The Yooks and Zooks were those two warring tribes in Dr. Seuss's The Butter Battle Book. The Yooks ate their bread with the butter-side up. The Zooks preferred theirs butter-side down. (Assholes.) This caused a serious rift not unlike many of our own in the fully dimensional world. And while we haven't quite reached Seussian apocalypse, we are divided Americans in almost every way. By political affiliation. By race and gender. By class and religion. By Sanjaya and matters as frivolous as breakfast food. As much as we claim to crave consensus (hey, we even let our Supreme Court elect us a uniter!), our default setting seems to be "schism." We want different things, we pursue different paths, we act as a bundle of separate confederacies, coalescing around our narrow passions and sniping at the other clans dotting our cultural war zone. We can't consolidate behind a shared interest 99 times out of 100!

...Except when it comes to those gadgets.

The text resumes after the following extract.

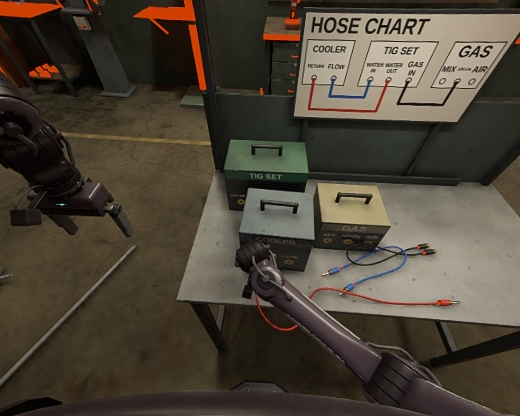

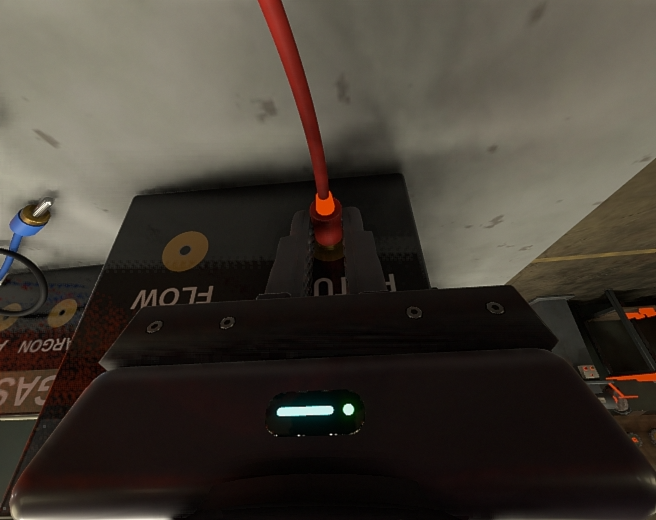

We LOVE gadgets. Love, double love gadgets. And I mean everyone. There was, like, one guy in the past thirty years who didn't like gadgets, and that was the Unabomber. Everyone else: very much on board with gadgets. If Radio Shack launched a candidate and sponsored his support with gift certificates, electoral results would look downright North Korean. Gadgets are for everyone, because everyone has his or her gadgetrical niche (technical term).

Our love doesn't have to come from a place of know how or technical expertise. That's the point. We don't know a thing! But we like pretending that we do. And we like machines -- however simple, however complicated -- that smooth over our mistakes. Gadgets are suited for the deficient. And for everything! What do you like to do? Fish? Golf? Garden? Bowl? Cook? Ski? Knit? Drive? Sleep? Breathe? There's a gadget out there waiting to find you. There are a thousand gadgets out there waiting to find you.

There are two or three magazines dedicated just to your hobby's gadgets. There are Web sites debating those gadget's merits. There are 1800 used ones on eBay right now, just waiting.

So as I was saying... there's a problem. Gadgets: not always so great. In fact: gadgets are decidedly un-great. For one thing, they're expensive. They also consume a ton of energy -- not just the world's but our own personal reserves. They wind up costing us at least as much time as they save. They break. Oh, and they enable our obsessive multi-tasking, which serves to truncate our attention spans and our real lives. And they're almost instantly obsolete. Did I say they complicate our lives? If we were handed Occam's razor in 2008, we'd probably add eight blades and a motor, make the damn thing run real-time NASDAQ updates and tell us when our water is boiled.

Yep, gadgets are addictive and debilitating. Crackberrying would be funnier if our national obsession with gadgetry began and ended with handheld communication devices.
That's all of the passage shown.